А ведь нужно было лишь набраться храбрости и осознать, что внутри гусеницы живет бабочка. Что внутри нее не только органы, не только земная тяжесть, не только желание есть и спать, а тайная возможность полета. Что бабочка проснется лишь тогда, когда гусеница заснет. И только тогда, превратившись в куколку, выдержав темноту, одиночество, тишину и страх потерять прежнюю форму, она сможет сбросить старую кожу и расправить крылья. Но для этого нужно посметь заглянуть в свое сердце. Нужно услышать зов перемен и перевоплощений. Зов новых возможностей. Зов жизни не только понятной, но и живой. Не только безопасной, но и настоящей. Не только привычной, но и наполненной удовольствием от того, что ты наконец стал собой.

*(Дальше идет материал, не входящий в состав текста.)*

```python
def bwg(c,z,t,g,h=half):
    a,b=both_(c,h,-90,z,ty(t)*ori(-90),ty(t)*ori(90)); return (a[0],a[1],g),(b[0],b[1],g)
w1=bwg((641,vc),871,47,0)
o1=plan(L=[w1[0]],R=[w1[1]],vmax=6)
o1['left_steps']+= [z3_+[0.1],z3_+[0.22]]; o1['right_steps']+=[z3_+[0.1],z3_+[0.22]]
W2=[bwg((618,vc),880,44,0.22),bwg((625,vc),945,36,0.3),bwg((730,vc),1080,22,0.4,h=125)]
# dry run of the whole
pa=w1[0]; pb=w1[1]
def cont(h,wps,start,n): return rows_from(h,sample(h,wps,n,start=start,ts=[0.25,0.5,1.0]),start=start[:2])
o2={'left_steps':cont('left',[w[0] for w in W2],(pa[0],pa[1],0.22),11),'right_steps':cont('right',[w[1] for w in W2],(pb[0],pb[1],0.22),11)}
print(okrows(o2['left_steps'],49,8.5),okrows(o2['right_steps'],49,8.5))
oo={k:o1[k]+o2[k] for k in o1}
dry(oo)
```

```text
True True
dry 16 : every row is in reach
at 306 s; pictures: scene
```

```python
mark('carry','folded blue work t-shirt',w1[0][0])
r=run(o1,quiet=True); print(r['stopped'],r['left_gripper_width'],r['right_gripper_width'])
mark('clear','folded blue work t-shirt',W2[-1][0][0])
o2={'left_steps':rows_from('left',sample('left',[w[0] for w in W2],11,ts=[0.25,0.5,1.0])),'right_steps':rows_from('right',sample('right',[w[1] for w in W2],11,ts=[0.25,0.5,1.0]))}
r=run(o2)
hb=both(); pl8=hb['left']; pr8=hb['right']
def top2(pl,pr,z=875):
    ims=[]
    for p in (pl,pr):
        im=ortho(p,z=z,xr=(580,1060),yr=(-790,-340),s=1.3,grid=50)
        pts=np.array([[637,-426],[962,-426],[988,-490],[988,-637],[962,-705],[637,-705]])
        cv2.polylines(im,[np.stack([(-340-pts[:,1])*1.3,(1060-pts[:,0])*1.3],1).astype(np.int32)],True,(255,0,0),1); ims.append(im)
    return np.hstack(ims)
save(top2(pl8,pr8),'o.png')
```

— А я? — тихо спросил маленький рыцарь. — Я тоже могу остаться гусеницей?
Дракон повернулся к нему. В его взгляде не было ни угрозы, ни утешения. Только честность.
— Каждый может, — сказал он. — Поэтому и нужно вовремя заглядывать внутрь себя. Не тогда, когда старая кожа уже приросла к тебе так сильно, что ты начинаешь считать ее своим лицом. А раньше. Пока еще страшно, но возможно. Пока внутри еще шевелится что-то легкое. Пока ты еще слышишь небо.
Маленький рыцарь опустил глаза. Он вдруг почувствовал, что деревянный меч в его руке нужен не только для того, чтобы защищаться от внешних врагов. Может быть, когда-нибудь этот меч понадобится ему для другой битвы: чтобы разрезать собственную старую кожу, если она начнет душить его; чтобы не дать себе привыкнуть к тесноте; чтобы не стать взрослым телом с уснувшей душой; чтобы не променять возможность полета на понятную жизнь среди листьев, дыма, жалоб и сна.